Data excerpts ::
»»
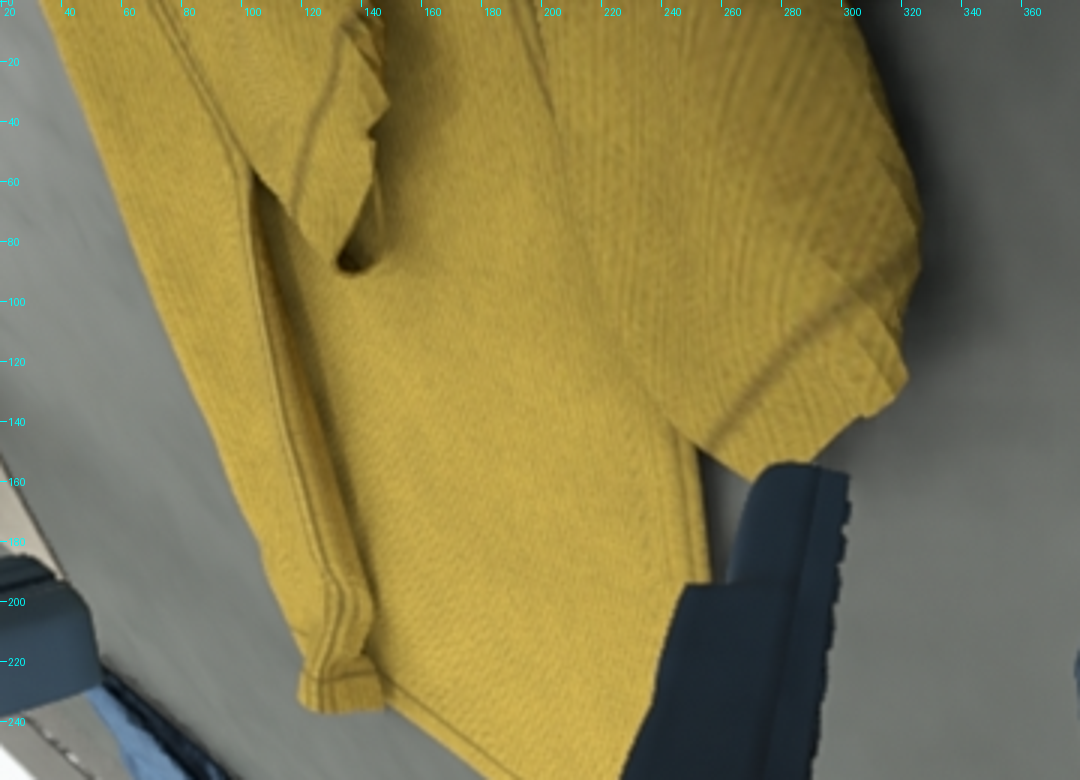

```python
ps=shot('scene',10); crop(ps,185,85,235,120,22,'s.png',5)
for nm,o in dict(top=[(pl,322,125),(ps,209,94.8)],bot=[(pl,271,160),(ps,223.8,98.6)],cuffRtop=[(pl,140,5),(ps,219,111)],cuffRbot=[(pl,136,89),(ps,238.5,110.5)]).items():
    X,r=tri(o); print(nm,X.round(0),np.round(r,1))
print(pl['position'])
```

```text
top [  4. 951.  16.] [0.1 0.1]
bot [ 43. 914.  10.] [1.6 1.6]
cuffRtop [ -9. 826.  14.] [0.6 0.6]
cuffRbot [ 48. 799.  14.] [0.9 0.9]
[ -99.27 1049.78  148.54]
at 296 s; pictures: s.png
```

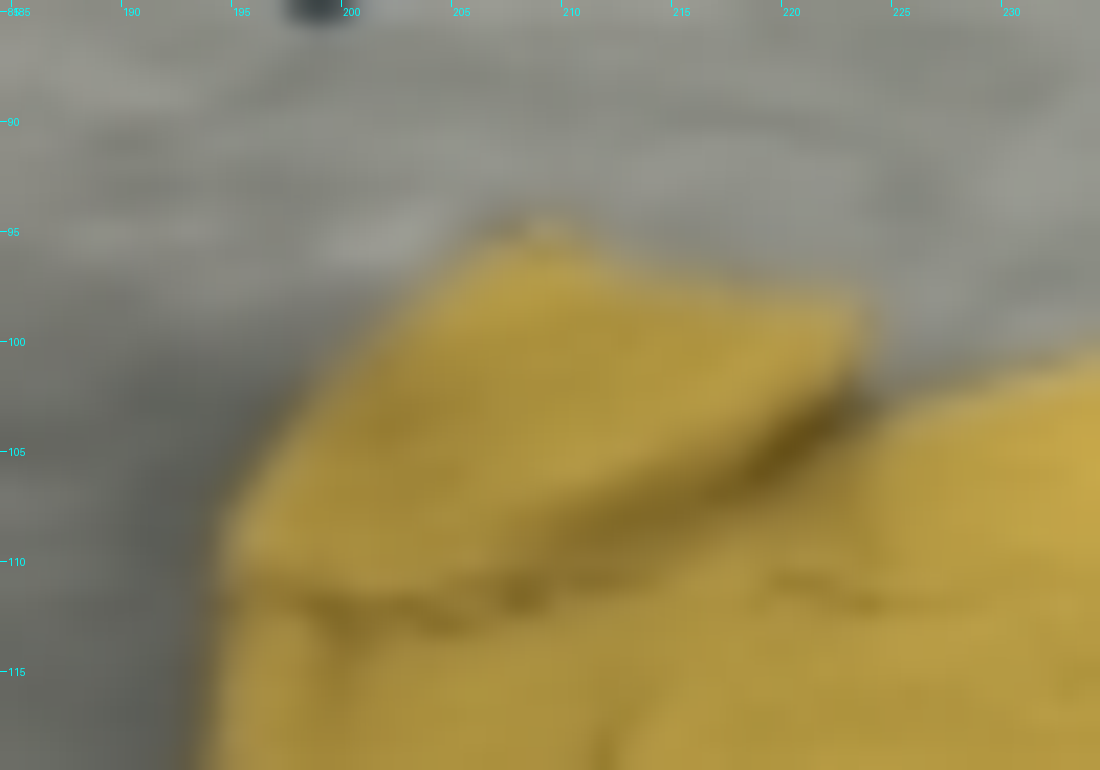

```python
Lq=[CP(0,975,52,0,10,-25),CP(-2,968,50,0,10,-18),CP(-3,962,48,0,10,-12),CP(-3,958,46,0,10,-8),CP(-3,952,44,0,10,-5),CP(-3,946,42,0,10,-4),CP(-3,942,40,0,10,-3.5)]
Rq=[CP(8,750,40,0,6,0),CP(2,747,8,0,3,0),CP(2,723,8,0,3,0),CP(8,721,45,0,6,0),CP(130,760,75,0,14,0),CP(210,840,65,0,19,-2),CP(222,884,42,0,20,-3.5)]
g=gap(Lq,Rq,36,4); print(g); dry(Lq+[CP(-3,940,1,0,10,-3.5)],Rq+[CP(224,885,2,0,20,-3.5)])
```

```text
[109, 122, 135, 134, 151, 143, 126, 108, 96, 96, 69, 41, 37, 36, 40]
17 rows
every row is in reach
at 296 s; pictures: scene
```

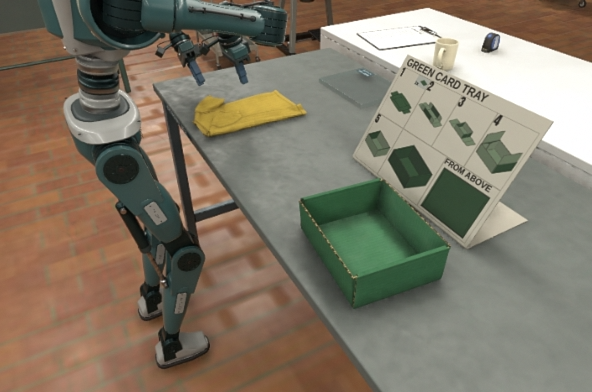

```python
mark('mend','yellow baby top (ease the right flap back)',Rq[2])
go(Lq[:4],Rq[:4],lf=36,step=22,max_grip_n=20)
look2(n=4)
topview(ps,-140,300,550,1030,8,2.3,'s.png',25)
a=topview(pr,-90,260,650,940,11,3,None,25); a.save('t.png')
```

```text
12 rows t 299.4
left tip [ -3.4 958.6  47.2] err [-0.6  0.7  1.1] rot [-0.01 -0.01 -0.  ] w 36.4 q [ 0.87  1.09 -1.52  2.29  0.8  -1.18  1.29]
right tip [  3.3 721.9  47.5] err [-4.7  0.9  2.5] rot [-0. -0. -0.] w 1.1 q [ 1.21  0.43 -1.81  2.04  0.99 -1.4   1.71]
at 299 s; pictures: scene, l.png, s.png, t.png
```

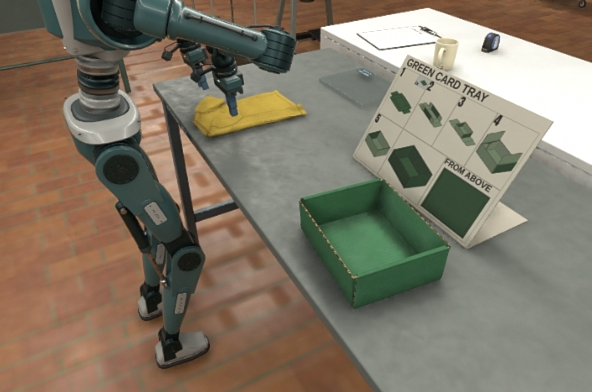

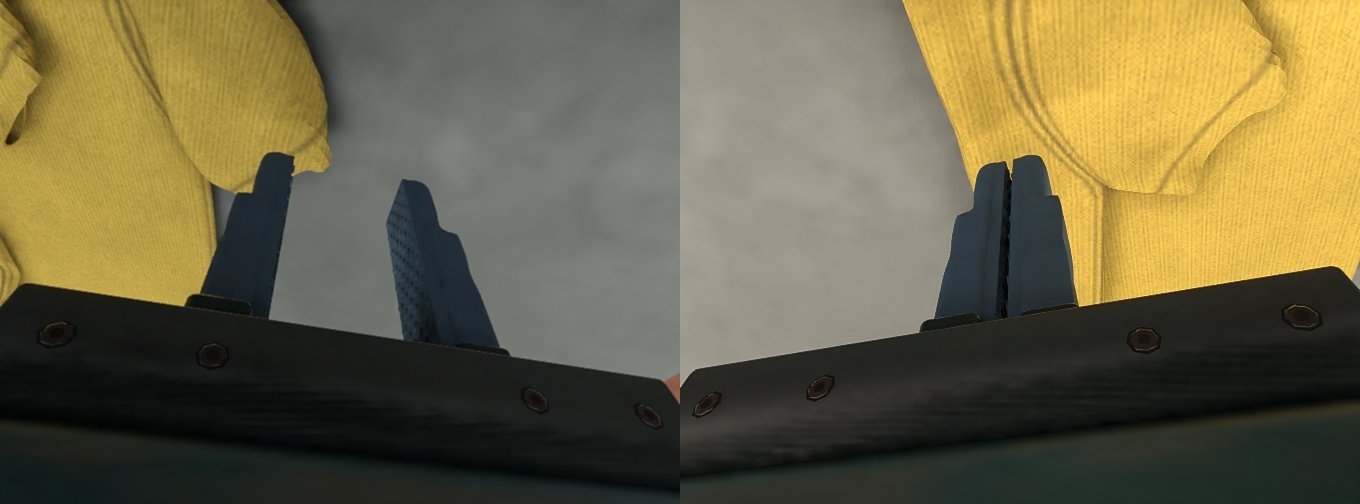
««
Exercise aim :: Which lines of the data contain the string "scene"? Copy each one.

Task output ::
ps=shot('scene',10); crop(ps,185,85,235,120,22,'s.png',5)
at 296 s; pictures: scene
at 299 s; pictures: scene, l.png, s.png, t.png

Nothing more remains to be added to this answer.